ELEGNT: Expressive and Functional Movement Design for Non-anthropomorphic Robot
Yuhan Hu, Peide Huang, Mouli Sivapurapu, Jian Zhang
TL;DR
ELEGNT addresses how non-anthropomorphic robots can convey internal states through movement by combining functional and expressive utilities within an MDP-based trajectory framework. The lamp-shaped robot demonstrates kinesics and proxemics primitives that signal intention, attention, attitude, and emotion, evaluated via a within-subject user study across six tasks. Results show expression-driven trajectories significantly boost engagement and perceptions of intelligence and character, especially in social contexts, and highlight the need for alignment with voice and light modalities. The work offers design guidance and a pathway toward context-aware, expressive robot movements that blend social presence with practical task performance.
Abstract
Nonverbal behaviors such as posture, gestures, and gaze are essential for conveying internal states, both consciously and unconsciously, in human interaction. For robots to interact more naturally with humans, robot movement design should likewise integrate expressive qualities, such as intention, attention, and emotions, alongside traditional functional considerations like task fulfillment and time efficiency. In this paper, we present the design and prototyping of a lamp-like robot that explores the interplay between functional and expressive objectives in movement design. Using a research-through-design methodology, we document the hardware design process, define expressive movement primitives, and outline a set of interaction scenario storyboards.
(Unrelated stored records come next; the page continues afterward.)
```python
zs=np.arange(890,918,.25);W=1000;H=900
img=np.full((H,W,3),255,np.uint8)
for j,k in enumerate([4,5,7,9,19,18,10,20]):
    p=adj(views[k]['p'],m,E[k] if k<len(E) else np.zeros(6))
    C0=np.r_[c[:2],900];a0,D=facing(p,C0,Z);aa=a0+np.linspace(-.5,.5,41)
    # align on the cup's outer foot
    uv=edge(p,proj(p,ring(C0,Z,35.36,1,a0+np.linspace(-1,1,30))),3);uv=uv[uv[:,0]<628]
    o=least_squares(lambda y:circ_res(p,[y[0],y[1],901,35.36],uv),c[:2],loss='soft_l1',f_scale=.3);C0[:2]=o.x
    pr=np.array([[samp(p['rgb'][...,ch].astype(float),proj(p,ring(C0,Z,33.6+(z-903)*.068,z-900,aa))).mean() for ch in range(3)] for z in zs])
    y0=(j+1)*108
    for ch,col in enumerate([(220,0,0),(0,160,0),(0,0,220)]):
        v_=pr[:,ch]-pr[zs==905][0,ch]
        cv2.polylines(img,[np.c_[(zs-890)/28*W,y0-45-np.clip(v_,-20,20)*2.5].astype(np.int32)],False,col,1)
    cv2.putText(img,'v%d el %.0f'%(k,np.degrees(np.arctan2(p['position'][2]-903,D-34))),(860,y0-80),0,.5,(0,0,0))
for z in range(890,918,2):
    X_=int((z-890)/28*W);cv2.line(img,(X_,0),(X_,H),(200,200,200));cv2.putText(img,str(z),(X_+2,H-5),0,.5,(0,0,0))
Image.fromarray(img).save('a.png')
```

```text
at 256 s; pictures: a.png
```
We propose a framework that incorporates both functional and expressive utilities during movement generation, and implement the robot behavior sequences in different function- and social- oriented tasks. Through a user study comparing expression-driven versus function-driven movements across six task scenarios, our findings indicate that expression-driven movements significantly enhance user engagement and perceived robot qualities. This effect is especially pronounced in social-oriented tasks.